Local Nature Reserve in Surrey, England

Epsom Common is a 177.4 ha Local Nature Reserve in Epsom, Surrey, England. It is owned and managed by Epsom and Ewell Borough Council. It is part of Epsom and Ashtead Commons, a Site of Special Scientific Interest.

This is a nationally important wildlife location because it is a breeding site for birds. Moreover, insects endemic to the area depend on the dead wood on location. Other fauna include roe deer, herons and purple emperor butterflies. Additionally, there are flora such as common spotted orchids and southern marsh orchids.

The Thames Down Link long distance footpath from Kingston upon Thames to Box Hill & Westhumble station runs through the common.

==Description==
Epsom Common is a 177.4 ha Local Nature Reserve owned by Epsom and Ewell Borough Council. Since 1984, it has been part of the Epsom and Ashtead Commons Site of Special Scientific Interest and it became a Local Nature Reserve in 2001.

The majority of the common is on London Clay, but there are local deposits of gravel across the site.
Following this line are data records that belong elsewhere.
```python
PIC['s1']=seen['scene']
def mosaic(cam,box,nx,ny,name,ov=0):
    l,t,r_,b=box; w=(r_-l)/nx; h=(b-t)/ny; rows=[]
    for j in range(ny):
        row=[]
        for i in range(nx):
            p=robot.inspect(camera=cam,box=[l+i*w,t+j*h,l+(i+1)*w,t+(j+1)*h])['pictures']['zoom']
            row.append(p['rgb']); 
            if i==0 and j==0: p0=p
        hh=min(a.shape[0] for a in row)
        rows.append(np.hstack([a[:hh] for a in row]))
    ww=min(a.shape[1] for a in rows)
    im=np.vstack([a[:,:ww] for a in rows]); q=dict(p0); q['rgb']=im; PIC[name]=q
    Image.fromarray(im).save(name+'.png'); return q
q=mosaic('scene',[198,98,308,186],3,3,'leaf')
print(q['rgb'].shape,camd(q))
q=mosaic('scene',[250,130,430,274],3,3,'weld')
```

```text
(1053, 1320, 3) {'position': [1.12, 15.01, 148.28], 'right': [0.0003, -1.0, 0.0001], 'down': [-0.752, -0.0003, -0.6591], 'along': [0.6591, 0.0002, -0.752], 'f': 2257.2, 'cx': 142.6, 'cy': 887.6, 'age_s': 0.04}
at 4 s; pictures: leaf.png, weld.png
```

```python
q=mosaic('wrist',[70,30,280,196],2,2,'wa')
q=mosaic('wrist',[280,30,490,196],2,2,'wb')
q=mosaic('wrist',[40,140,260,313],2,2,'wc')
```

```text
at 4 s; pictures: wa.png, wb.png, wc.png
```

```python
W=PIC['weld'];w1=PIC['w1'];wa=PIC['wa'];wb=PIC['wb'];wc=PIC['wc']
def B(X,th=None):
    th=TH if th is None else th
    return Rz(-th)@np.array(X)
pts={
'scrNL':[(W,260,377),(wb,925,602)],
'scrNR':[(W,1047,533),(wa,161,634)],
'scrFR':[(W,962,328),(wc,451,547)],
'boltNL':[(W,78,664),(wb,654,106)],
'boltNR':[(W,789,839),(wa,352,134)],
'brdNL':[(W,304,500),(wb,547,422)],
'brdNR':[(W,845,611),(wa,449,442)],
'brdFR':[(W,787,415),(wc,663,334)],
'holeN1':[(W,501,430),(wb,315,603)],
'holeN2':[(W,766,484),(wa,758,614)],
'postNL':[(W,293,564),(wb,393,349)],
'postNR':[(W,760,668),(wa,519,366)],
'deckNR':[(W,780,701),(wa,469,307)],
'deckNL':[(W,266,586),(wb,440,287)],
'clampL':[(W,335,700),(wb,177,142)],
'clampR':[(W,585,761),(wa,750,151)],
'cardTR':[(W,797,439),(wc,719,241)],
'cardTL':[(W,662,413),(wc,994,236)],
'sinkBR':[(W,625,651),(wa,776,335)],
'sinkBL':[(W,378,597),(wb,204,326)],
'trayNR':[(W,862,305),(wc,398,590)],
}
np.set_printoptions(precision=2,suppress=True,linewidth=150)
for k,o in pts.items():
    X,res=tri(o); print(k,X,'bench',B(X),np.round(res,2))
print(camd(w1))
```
The maximum elevation is 70 m above ordnance datum. There are three main ponds (Great Pond, Baron's Pond and Stew Pond) and three smaller ponds (Blake’s Pond, Dixies Pond and Stamford Green Pond). The common includes three areas of heathland (Horton Heath, Castle Heath and Bramble Heath), which are grazed by cattle to control the spread of scrub.

Woodland areas, dominated by silver birch and English oak, provide a habitat for birds including woodpeckers, woodcocks, barn owls and tawny owls. Plant species in the heathland and grassland areas include common heather, bell heather and creeping willow. Invertebrates found on the common include the nationally rare Rhizophagus oblongicollis, the beetle Bibloporus minutus and the flies Ctenophora bimaculata and Oedalea apicalis.

Epsom Common is crossed by numerous footpaths and cycle paths, one of which, the Thames Down Link, provides a route from the River Thames at Kingston to the North Downs at Box Hill. There are two car parks: Epsom Common car park and Dartford Court car park.

==History==
Epsom Common was held by Chertsey Abbey in the medieval period and was an area of common land associated with the Manor of Epsom. Following the dissolution of the abbey in 1537, Henry VIII granted the manor to Nicholas Carew and the land then passed through a series of private owners. In 1794, the common was described as "being covered in furze, brambles, hawthorn bushes, large quantities of hornbeams and other pollards: other parts are sour, wet pasture." Local people had free access to the land, rights of pasture and the right to cut turf and gather gorse for fuel. They were forbidden from cutting down trees for timber. In 1936, the common was bought by Epsom and Ewell Urban District Council. The council, now Epsom and Ewell Borough Council, continues to own the area today.

The first cottages are thought to have been built on Epsom Common in the 16th century. The dwellings were tolerated by the lord of the manor, but were not officially authorised. By 1755, there were over 30 so-called "squatter cottages" on the land. By the late 18th century, there was a small settlement at Stamford Green, at the north edge of the common. A license was granted to those living there allowing them to dig clay for brick and tile making. The earliest record of a windmill at Stamford Green is from 1795. Auction records from 1809 indicate that it was a post mill with two pairs of millstones and a sail diameter of 72 ft. The mill was destroyed by fire in 1873.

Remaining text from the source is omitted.